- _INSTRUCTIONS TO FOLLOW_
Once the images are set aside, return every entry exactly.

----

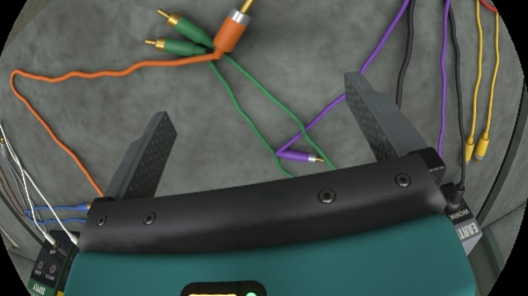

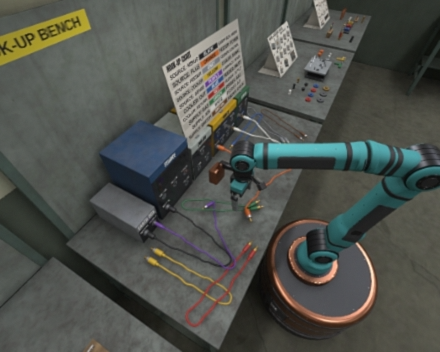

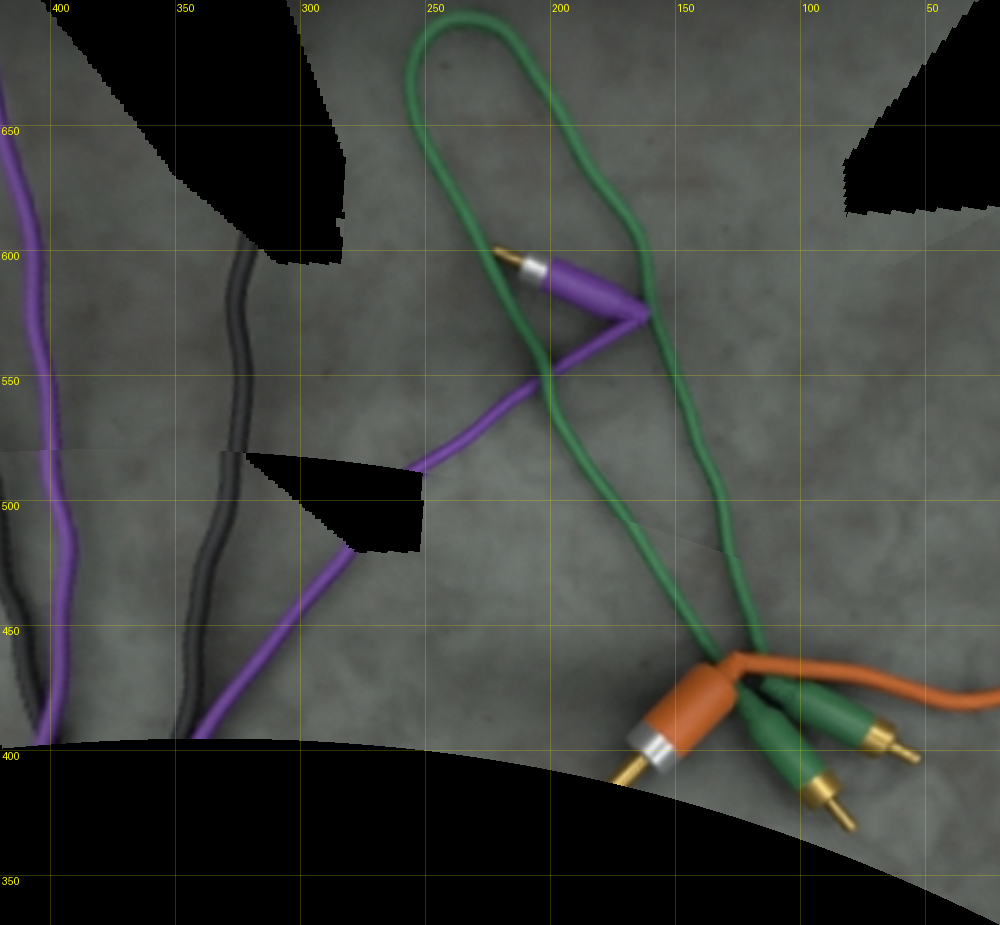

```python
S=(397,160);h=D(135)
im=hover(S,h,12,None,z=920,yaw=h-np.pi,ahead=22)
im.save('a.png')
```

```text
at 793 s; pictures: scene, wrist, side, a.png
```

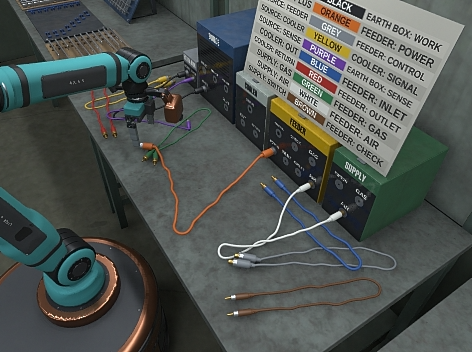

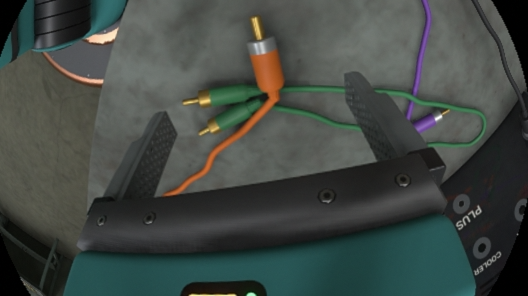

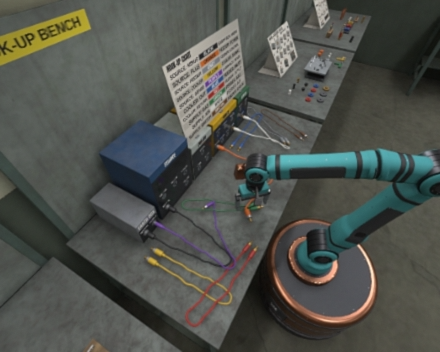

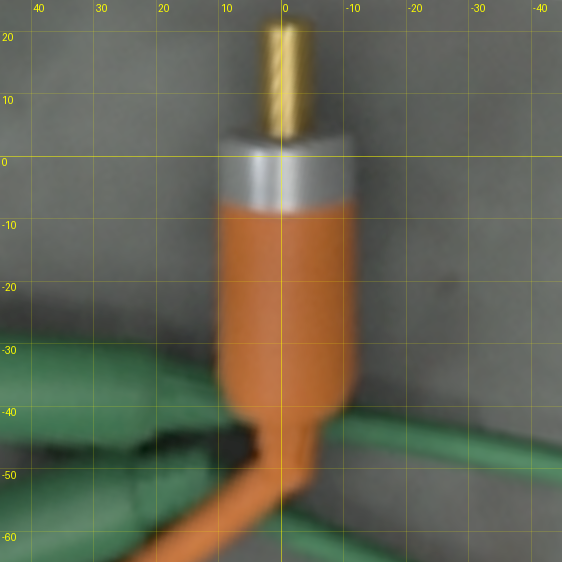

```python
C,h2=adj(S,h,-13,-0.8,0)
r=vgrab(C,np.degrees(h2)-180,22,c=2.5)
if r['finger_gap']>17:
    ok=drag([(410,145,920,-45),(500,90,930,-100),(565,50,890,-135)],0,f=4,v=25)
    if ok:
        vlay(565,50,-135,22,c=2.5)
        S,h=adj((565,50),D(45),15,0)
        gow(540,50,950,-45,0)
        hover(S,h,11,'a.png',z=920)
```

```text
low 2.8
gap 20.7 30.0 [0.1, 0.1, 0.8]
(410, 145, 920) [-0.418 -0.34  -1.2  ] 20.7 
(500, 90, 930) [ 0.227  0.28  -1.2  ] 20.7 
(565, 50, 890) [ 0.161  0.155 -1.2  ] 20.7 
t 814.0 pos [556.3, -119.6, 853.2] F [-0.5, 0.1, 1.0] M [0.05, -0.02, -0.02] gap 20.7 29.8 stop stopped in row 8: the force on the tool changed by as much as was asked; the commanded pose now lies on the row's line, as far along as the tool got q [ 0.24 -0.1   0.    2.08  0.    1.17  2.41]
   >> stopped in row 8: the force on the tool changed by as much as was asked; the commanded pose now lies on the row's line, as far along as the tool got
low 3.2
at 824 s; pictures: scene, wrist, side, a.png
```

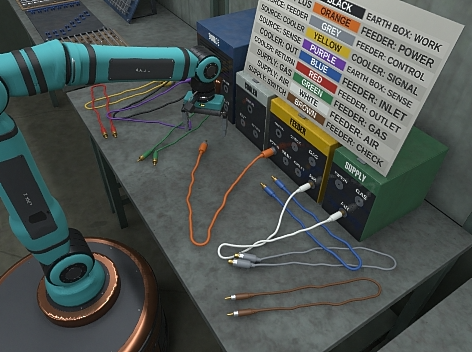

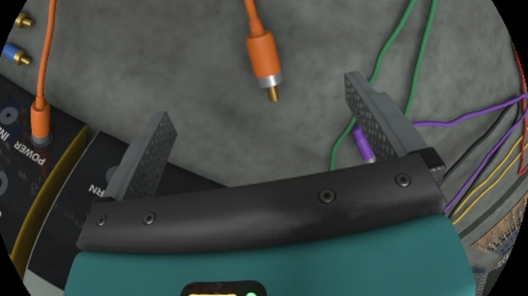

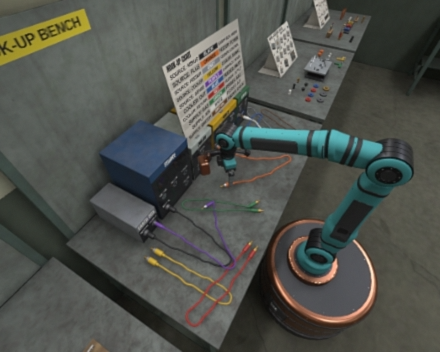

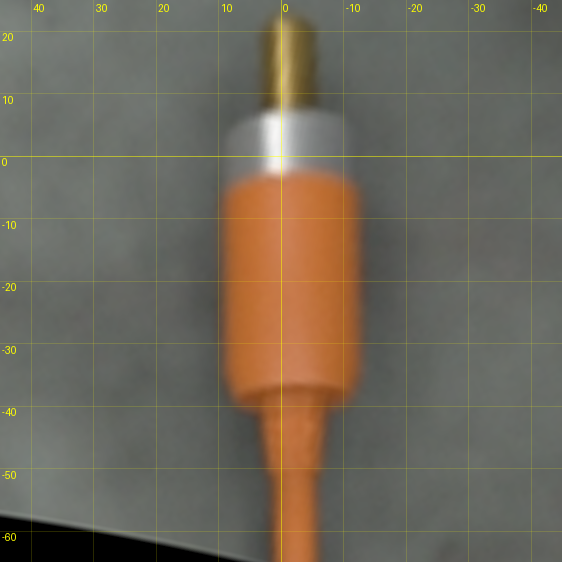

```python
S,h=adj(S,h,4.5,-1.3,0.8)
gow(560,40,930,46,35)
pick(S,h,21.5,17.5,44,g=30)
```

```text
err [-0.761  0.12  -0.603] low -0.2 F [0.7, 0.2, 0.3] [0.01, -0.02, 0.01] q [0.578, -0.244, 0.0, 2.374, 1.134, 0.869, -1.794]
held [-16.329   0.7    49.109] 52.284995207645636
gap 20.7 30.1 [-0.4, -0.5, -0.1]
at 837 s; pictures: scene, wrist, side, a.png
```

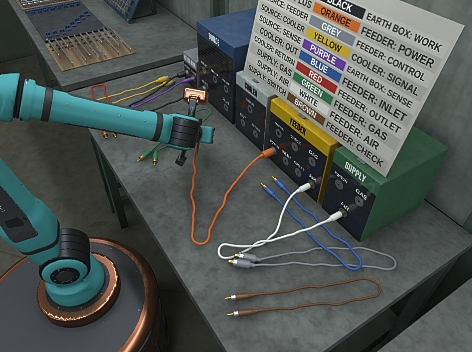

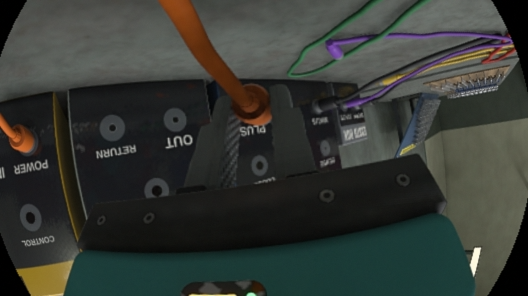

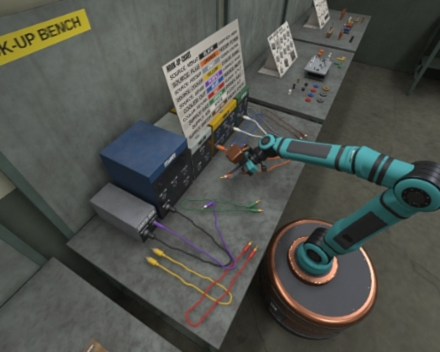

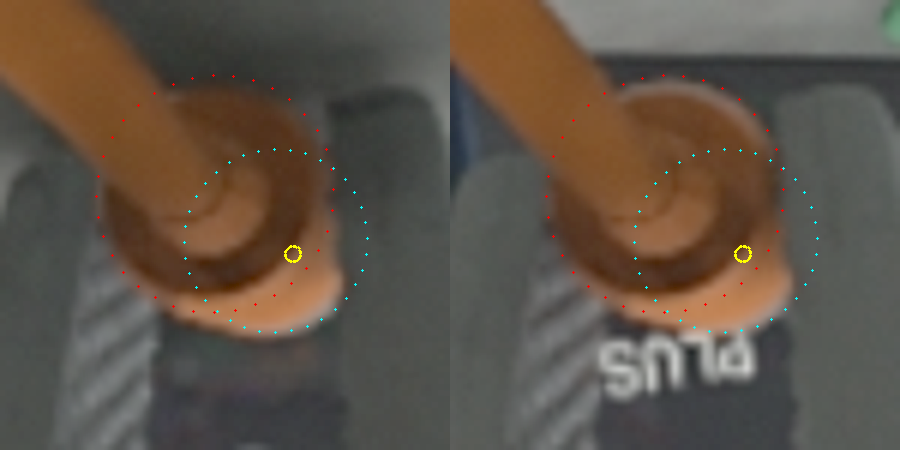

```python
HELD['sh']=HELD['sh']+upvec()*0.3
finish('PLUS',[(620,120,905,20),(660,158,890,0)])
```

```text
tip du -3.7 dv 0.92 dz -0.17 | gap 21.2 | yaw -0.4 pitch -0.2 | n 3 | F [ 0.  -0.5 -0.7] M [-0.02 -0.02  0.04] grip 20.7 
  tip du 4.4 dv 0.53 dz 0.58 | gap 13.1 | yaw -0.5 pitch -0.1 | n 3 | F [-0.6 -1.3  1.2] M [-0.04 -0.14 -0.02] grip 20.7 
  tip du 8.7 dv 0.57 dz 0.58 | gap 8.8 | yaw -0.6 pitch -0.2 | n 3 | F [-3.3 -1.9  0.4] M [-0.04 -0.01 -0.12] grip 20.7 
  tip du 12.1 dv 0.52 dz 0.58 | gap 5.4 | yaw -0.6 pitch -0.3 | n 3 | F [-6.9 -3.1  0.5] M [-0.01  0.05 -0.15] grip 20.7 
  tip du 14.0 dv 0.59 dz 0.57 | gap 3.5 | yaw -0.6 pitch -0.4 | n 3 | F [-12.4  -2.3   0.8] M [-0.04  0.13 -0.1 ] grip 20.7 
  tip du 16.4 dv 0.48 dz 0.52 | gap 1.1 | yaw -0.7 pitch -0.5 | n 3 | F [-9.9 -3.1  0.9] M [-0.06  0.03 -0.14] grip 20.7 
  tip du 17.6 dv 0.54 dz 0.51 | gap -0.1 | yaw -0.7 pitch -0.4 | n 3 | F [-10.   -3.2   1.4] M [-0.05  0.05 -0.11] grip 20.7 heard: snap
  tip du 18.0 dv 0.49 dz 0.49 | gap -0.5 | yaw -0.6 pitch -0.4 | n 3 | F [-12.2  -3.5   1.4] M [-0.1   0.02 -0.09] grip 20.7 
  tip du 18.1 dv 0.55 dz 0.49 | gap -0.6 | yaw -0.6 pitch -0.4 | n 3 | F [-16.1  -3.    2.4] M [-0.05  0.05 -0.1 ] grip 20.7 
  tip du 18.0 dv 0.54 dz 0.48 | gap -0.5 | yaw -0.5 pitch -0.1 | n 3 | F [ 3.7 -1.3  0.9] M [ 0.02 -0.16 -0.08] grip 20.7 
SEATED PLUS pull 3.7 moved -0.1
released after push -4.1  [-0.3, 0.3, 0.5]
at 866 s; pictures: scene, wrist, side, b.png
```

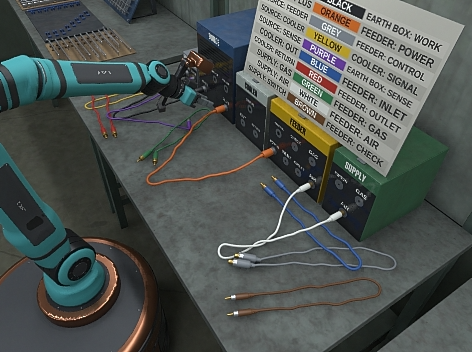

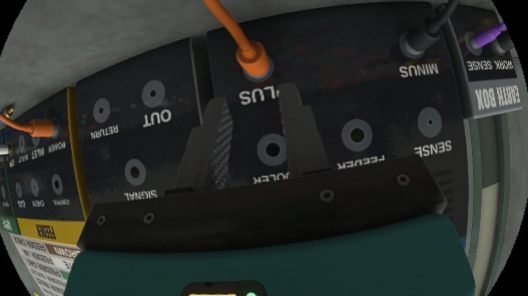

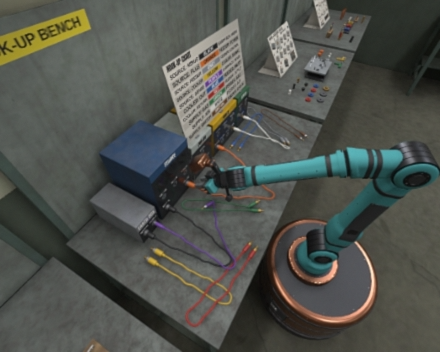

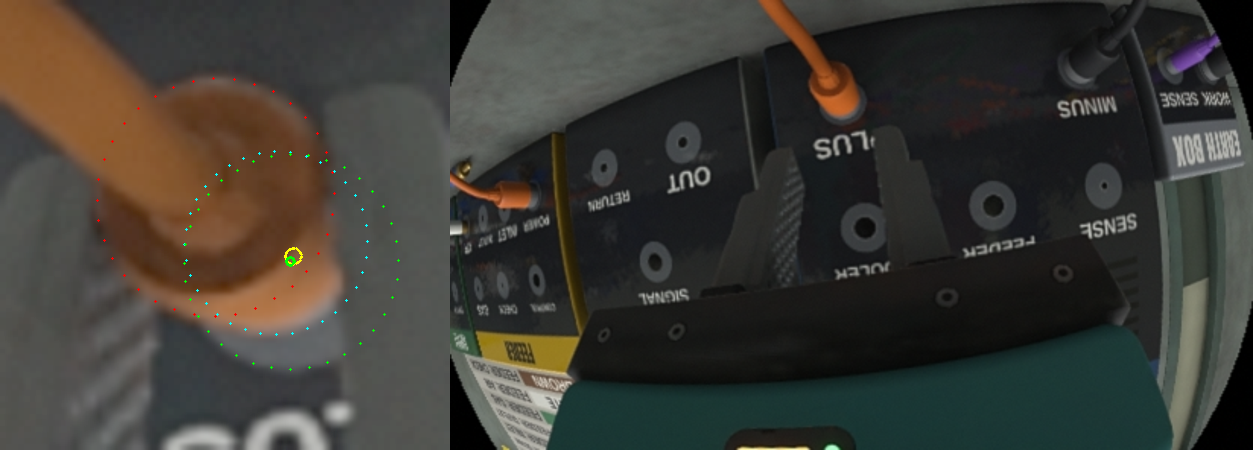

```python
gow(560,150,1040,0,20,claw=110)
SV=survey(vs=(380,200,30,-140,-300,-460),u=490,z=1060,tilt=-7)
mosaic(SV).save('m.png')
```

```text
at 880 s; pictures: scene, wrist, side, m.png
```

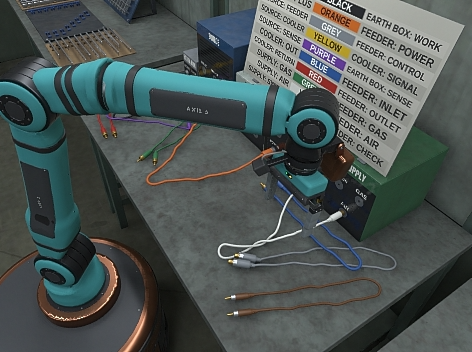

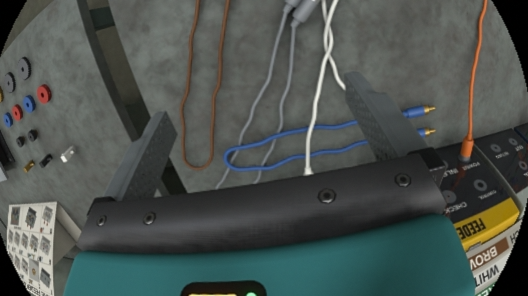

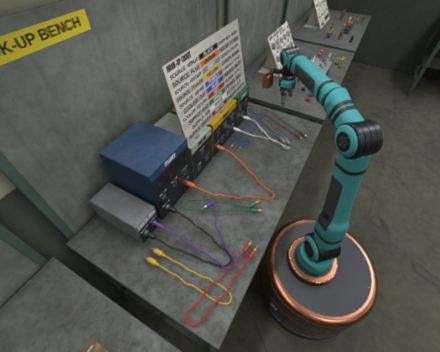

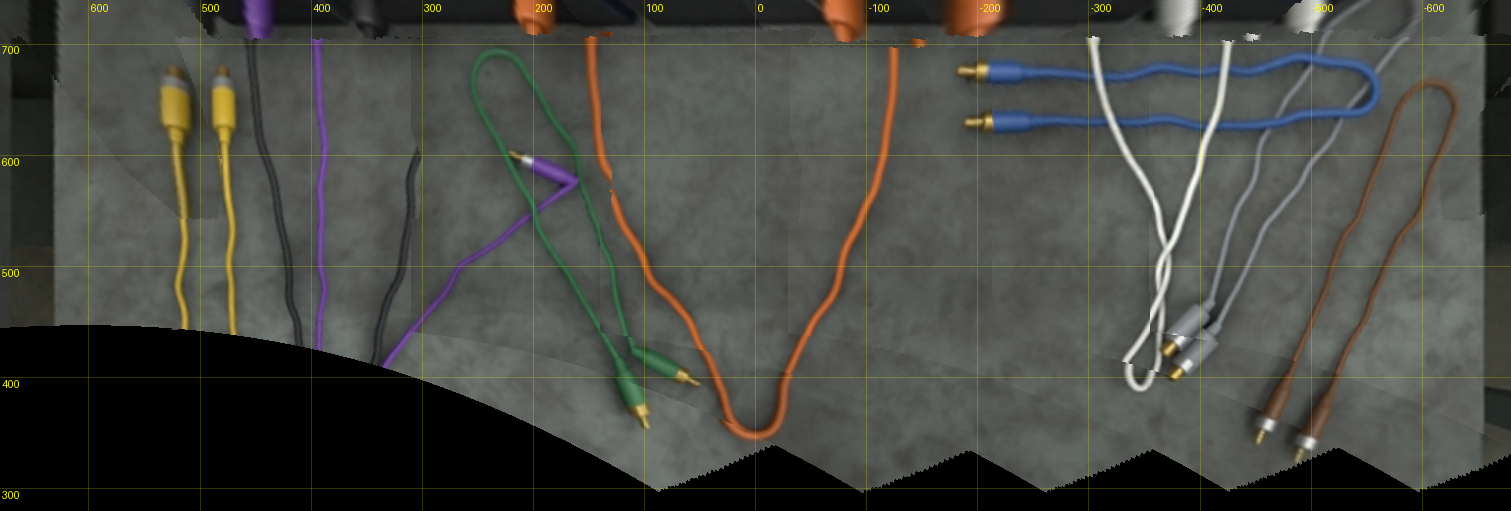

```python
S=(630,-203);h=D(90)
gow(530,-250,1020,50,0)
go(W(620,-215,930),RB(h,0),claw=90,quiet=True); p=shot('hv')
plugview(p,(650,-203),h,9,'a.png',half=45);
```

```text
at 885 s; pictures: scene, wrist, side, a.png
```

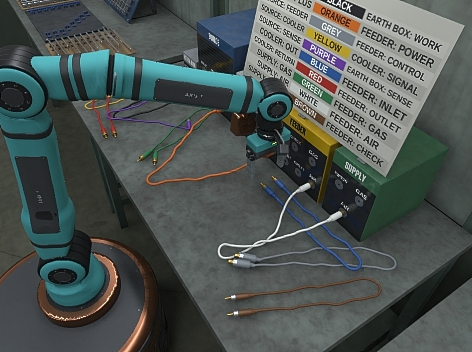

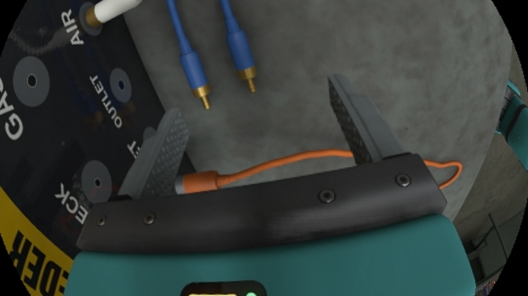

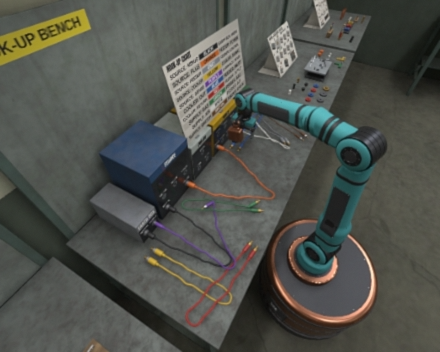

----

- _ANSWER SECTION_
```python
S=(397,160);h=D(135)
im=hover(S,h,12,None,z=920,yaw=h-np.pi,ahead=22)
im.save('a.png')
```

```text
at 793 s; pictures: scene, wrist, side, a.png
```





```python
C,h2=adj(S,h,-13,-0.8,0)
r=vgrab(C,np.degrees(h2)-180,22,c=2.5)
if r['finger_gap']>17:
    ok=drag([(410,145,920,-45),(500,90,930,-100),(565,50,890,-135)],0,f=4,v=25)
    if ok:
        vlay(565,50,-135,22,c=2.5)
        S,h=adj((565,50),D(45),15,0)
        gow(540,50,950,-45,0)
        hover(S,h,11,'a.png',z=920)
```

```text
low 2.8
gap 20.7 30.0 [0.1, 0.1, 0.8]
(410, 145, 920) [-0.418 -0.34  -1.2  ] 20.7 
(500, 90, 930) [ 0.227  0.28  -1.2  ] 20.7 
(565, 50, 890) [ 0.161  0.155 -1.2  ] 20.7 
t 814.0 pos [556.3, -119.6, 853.2] F [-0.5, 0.1, 1.0] M [0.05, -0.02, -0.02] gap 20.7 29.8 stop stopped in row 8: the force on the tool changed by as much as was asked; the commanded pose now lies on the row's line, as far along as the tool got q [ 0.24 -0.1   0.    2.08  0.    1.17  2.41]
   >> stopped in row 8: the force on the tool changed by as much as was asked; the commanded pose now lies on the row's line, as far along as the tool got
low 3.2
at 824 s; pictures: scene, wrist, side, a.png
```





```python
S,h=adj(S,h,4.5,-1.3,0.8)
gow(560,40,930,46,35)
pick(S,h,21.5,17.5,44,g=30)
```

```text
err [-0.761  0.12  -0.603] low -0.2 F [0.7, 0.2, 0.3] [0.01, -0.02, 0.01] q [0.578, -0.244, 0.0, 2.374, 1.134, 0.869, -1.794]
held [-16.329   0.7    49.109] 52.284995207645636
gap 20.7 30.1 [-0.4, -0.5, -0.1]
at 837 s; pictures: scene, wrist, side, a.png
```





```python
HELD['sh']=HELD['sh']+upvec()*0.3
finish('PLUS',[(620,120,905,20),(660,158,890,0)])
```

```text
tip du -3.7 dv 0.92 dz -0.17 | gap 21.2 | yaw -0.4 pitch -0.2 | n 3 | F [ 0.  -0.5 -0.7] M [-0.02 -0.02  0.04] grip 20.7 
  tip du 4.4 dv 0.53 dz 0.58 | gap 13.1 | yaw -0.5 pitch -0.1 | n 3 | F [-0.6 -1.3  1.2] M [-0.04 -0.14 -0.02] grip 20.7 
  tip du 8.7 dv 0.57 dz 0.58 | gap 8.8 | yaw -0.6 pitch -0.2 | n 3 | F [-3.3 -1.9  0.4] M [-0.04 -0.01 -0.12] grip 20.7 
  tip du 12.1 dv 0.52 dz 0.58 | gap 5.4 | yaw -0.6 pitch -0.3 | n 3 | F [-6.9 -3.1  0.5] M [-0.01  0.05 -0.15] grip 20.7 
  tip du 14.0 dv 0.59 dz 0.57 | gap 3.5 | yaw -0.6 pitch -0.4 | n 3 | F [-12.4  -2.3   0.8] M [-0.04  0.13 -0.1 ] grip 20.7 
  tip du 16.4 dv 0.48 dz 0.52 | gap 1.1 | yaw -0.7 pitch -0.5 | n 3 | F [-9.9 -3.1  0.9] M [-0.06  0.03 -0.14] grip 20.7 
  tip du 17.6 dv 0.54 dz 0.51 | gap -0.1 | yaw -0.7 pitch -0.4 | n 3 | F [-10.   -3.2   1.4] M [-0.05  0.05 -0.11] grip 20.7 heard: snap
  tip du 18.0 dv 0.49 dz 0.49 | gap -0.5 | yaw -0.6 pitch -0.4 | n 3 | F [-12.2  -3.5   1.4] M [-0.1   0.02 -0.09] grip 20.7 
  tip du 18.1 dv 0.55 dz 0.49 | gap -0.6 | yaw -0.6 pitch -0.4 | n 3 | F [-16.1  -3.    2.4] M [-0.05  0.05 -0.1 ] grip 20.7 
  tip du 18.0 dv 0.54 dz 0.48 | gap -0.5 | yaw -0.5 pitch -0.1 | n 3 | F [ 3.7 -1.3  0.9] M [ 0.02 -0.16 -0.08] grip 20.7 
SEATED PLUS pull 3.7 moved -0.1
released after push -4.1  [-0.3, 0.3, 0.5]
at 866 s; pictures: scene, wrist, side, b.png
```





```python
gow(560,150,1040,0,20,claw=110)
SV=survey(vs=(380,200,30,-140,-300,-460),u=490,z=1060,tilt=-7)
mosaic(SV).save('m.png')
```

```text
at 880 s; pictures: scene, wrist, side, m.png
```





```python
S=(630,-203);h=D(90)
gow(530,-250,1020,50,0)
go(W(620,-215,930),RB(h,0),claw=90,quiet=True); p=shot('hv')
plugview(p,(650,-203),h,9,'a.png',half=45);
```

```text
at 885 s; pictures: scene, wrist, side, a.png
```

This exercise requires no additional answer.